3. A forced lubrication single row gear mechanism according to claim 1, characterized in that the planet carrier (3) is interconnected with the output gear (6) by means of splines (B), the planet carrier (3) being interconnected with the output gear (6) by means of cylindrical surfaces (a).

4. A single planet gear mechanism with forced lubrication according to claim 2, characterized in that the sun gear (2) is connected to the housing (10) by means of a third thrust bearing (22), the sun gear (2) and the motor shaft (8) being fixed to each other by means of splines.

5. A single planet gear arrangement with forced lubrication according to claim 1, characterized in that the output gear (6) is integrated with a parking ratchet (7) for realizing the parking function.

6. The single planet gear mechanism with forced lubrication according to claim 4, wherein the output gear (6) is connected with the housing (10) through a left cone bearing (13) and a right cone bearing (14), a first adjusting pad (15) is arranged between the left cone bearing (13) and the housing (10), and a second adjusting pad (23) for pre-tightening the second thrust bearing (19), the fourth thrust bearing (35), the first thrust bearing (18) and the third thrust bearing (22) is arranged between the second thrust bearing (19) and the housing (10).

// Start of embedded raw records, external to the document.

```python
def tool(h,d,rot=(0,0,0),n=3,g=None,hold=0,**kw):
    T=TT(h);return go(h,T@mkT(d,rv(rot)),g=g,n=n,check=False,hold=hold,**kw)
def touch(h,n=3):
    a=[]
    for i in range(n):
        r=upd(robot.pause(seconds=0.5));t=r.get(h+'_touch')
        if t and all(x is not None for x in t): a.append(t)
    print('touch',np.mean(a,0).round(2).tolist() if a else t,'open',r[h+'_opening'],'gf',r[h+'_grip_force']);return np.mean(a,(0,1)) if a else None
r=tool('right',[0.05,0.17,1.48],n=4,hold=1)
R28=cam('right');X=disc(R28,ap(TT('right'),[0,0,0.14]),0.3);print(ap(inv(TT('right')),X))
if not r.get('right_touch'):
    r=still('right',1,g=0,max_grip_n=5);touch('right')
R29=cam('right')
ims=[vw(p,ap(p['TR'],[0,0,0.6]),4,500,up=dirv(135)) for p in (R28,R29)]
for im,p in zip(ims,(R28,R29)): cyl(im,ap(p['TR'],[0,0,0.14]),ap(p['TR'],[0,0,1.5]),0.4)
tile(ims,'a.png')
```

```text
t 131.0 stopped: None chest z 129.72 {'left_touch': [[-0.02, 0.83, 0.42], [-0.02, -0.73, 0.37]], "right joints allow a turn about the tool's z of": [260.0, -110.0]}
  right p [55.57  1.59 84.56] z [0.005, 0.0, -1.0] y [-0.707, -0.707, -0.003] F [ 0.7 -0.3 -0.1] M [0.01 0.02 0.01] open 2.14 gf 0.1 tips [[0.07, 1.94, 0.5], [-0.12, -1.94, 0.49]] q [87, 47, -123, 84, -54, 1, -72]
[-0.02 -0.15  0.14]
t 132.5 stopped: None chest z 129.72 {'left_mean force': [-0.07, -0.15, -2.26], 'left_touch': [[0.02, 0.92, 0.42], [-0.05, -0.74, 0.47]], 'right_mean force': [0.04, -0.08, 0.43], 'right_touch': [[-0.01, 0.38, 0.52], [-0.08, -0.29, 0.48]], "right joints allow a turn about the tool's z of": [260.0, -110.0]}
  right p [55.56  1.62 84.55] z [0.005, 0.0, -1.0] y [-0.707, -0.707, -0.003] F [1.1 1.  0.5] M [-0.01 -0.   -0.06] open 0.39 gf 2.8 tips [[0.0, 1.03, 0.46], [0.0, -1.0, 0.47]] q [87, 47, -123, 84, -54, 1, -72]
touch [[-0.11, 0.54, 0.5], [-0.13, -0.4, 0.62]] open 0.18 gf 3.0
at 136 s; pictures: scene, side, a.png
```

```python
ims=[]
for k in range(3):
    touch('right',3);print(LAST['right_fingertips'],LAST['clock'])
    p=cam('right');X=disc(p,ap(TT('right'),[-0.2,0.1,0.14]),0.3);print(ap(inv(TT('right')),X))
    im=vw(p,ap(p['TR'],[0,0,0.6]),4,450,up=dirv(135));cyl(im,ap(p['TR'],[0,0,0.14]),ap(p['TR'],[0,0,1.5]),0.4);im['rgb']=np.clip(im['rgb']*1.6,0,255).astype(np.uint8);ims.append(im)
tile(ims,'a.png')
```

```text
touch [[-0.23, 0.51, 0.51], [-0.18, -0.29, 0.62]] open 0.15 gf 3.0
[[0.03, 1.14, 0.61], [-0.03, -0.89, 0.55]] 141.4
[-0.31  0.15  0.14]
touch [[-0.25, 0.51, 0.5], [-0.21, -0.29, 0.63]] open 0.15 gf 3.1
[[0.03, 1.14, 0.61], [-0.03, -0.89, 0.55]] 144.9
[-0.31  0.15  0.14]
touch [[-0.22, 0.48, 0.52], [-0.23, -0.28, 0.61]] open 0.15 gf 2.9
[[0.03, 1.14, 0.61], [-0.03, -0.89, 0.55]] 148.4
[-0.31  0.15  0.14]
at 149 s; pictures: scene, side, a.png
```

7. A forced lubrication single planet gear mechanism according to claim 1, characterized in that an O-ring (33) is arranged between the oil pump driving shaft (9) and the input shaft (1), a rectangular sealing ring (29) is arranged between the input shaft (1) and the sliding bearing (17), a first oil plug (30), a second oil plug (31) and a fourth oil plug (34) are arranged at the tail end of an oil duct on the planet carrier (3), and a third oil plug (32) is arranged at the tail end of an oil duct of the planet shaft (12).

8. A forced lubrication single row gear mechanism according to claim 1, characterized in that the planet shafts (12) are axially fixed to each other with the planet carrier (3) by means of positioning pins (26).